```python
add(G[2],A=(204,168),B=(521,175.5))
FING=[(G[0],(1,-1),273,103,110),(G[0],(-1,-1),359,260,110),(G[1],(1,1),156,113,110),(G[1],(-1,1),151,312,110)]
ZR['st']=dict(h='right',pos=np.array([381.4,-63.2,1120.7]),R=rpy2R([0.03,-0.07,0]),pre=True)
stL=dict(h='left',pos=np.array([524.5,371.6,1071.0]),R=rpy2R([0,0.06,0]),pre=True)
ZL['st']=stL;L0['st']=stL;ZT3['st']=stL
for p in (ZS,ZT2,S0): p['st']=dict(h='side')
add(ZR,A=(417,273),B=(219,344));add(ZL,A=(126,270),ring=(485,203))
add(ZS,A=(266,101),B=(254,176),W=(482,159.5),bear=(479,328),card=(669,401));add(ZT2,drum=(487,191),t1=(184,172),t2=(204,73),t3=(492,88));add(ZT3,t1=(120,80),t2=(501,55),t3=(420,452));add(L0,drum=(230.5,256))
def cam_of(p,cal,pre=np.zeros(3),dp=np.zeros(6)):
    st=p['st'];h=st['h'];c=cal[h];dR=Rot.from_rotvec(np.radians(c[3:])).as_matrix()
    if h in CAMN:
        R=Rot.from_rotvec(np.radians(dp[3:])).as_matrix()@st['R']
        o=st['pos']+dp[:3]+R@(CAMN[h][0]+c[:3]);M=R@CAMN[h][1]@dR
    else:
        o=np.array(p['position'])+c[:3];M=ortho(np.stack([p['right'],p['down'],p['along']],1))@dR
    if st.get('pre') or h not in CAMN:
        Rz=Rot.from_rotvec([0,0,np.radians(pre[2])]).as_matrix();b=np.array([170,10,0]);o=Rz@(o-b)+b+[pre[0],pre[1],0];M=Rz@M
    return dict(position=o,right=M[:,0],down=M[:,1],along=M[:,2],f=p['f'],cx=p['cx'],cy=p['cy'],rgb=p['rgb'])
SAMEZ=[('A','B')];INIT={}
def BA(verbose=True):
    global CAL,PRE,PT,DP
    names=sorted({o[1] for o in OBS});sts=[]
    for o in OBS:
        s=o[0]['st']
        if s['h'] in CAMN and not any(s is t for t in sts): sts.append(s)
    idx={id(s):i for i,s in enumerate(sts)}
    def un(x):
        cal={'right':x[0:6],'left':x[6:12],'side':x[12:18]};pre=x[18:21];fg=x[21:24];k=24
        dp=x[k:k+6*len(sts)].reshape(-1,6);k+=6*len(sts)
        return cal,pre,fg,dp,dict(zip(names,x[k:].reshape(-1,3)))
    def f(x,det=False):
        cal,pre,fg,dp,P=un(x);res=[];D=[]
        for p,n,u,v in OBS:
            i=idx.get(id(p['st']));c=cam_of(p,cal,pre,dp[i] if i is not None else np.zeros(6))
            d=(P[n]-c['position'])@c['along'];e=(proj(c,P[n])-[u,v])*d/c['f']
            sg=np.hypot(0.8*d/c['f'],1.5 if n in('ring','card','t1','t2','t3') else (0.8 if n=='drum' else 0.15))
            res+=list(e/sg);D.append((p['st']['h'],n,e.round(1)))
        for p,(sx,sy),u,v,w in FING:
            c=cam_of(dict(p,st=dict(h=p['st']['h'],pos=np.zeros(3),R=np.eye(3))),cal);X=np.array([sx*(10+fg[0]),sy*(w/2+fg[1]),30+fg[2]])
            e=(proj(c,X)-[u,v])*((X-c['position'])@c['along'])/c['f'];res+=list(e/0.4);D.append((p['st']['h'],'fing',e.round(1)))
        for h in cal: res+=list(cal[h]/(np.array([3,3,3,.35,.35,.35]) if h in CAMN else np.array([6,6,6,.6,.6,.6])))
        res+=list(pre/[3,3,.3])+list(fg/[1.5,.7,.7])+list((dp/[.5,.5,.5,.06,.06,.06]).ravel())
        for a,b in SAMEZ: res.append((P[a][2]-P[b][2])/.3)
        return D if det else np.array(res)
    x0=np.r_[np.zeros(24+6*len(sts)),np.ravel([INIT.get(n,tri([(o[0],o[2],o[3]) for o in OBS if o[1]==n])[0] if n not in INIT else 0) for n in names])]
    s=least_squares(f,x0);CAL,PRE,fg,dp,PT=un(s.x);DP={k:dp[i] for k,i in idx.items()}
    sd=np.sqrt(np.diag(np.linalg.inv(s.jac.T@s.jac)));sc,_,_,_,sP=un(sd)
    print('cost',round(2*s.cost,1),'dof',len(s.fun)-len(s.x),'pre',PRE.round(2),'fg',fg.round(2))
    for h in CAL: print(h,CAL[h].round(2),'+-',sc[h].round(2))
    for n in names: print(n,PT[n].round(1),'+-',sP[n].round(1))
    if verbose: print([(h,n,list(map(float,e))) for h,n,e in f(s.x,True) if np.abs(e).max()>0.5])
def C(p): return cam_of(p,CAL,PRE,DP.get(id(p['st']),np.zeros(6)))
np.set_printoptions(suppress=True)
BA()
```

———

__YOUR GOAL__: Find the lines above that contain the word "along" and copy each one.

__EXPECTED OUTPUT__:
        o=np.array(p['position'])+c[:3];M=ortho(np.stack([p['right'],p['down'],p['along']],1))@dR
    return dict(position=o,right=M[:,0],down=M[:,1],along=M[:,2],f=p['f'],cx=p['cx'],cy=p['cy'],rgb=p['rgb'])
            d=(P[n]-c['position'])@c['along'];e=(proj(c,P[n])-[u,v])*d/c['f']
            e=(proj(c,X)-[u,v])*((X-c['position'])@c['along'])/c['f'];res+=list(e/0.4);D.append((p['st']['h'],'fing',e.round(1)))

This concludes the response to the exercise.